Gen Wise Perspective

Gen Y's perspective (pun intended) on our journey through work, life, and everything in between.

What does your personality type say about your work ethic?

Last week, a coworker gave out a personality test in the office. The test involved a series of four different words, and you would rank the words from “most like you” to “least like you.” After we went through about 20 sequences of words, we added the numbers to see what type of leadership personality we had. What came as a shock to no one, Jackie and I both ended up with the Socializer leadership style.

Among others, the Socializer style was defined by these statements:

  • the communicator promoting style
  • loves to talk
  • visually oriented
  • gets others involved
  • loves to be around people
So what does this say about my work ethic?
From a business perspective, these traits are spot on. Rarely do I ever like to work on projects on my own, and always welcome anyone’s opinion on the project I have at hand. I also love to talk to others as I work, and listen to music while working.

How does it compare to the traits of my coworkers?

From taking the test, I also learned that some of the team members that work on projects with me had completely different personality types. They would rather work on things in quiet, private space, and not have the entire team discussing something. Some also preferred to not collaborate on tasks.

How can you make different personality types work together?
After learning about my coworkers personality types as well as my own, I discovered that having a collection of types is what is best for a team.

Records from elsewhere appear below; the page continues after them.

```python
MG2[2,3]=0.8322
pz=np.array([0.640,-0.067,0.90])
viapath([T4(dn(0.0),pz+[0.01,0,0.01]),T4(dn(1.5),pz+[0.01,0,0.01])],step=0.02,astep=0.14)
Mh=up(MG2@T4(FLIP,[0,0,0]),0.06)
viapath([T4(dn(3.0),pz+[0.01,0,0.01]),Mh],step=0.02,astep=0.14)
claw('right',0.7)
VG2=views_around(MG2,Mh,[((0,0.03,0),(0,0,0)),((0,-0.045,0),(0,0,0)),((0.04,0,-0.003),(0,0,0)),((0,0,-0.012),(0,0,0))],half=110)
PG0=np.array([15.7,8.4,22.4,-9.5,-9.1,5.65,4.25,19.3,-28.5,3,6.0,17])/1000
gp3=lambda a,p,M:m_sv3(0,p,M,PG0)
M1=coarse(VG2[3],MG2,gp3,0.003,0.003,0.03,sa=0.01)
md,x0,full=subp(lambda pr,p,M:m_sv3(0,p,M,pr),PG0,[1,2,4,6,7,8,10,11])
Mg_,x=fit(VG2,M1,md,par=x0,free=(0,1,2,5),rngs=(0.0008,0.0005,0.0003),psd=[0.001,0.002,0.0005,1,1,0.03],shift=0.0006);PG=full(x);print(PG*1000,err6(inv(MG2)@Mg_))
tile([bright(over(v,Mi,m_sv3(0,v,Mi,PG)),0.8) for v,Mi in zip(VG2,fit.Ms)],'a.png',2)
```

You don’t want everyone on the team directing and leading, and you also don’t want your entire team to be made up of serious schedule-oriented members. The key is to have an even amount of all types. You can then learn the way they work, as well as see how your personality adds to the flavor of your team as an entirety.

Although it didn’t come as a surprise to me what style I fell under, the test made me think about what a big difference leadership types can make on your workforce. Knowing what type you are as well where your coworkers fall can lead to a better understanding of ideas on projects. It can also teach you why people think about things the way they do. I encourage you to try them in your office. You can find tests online here and here.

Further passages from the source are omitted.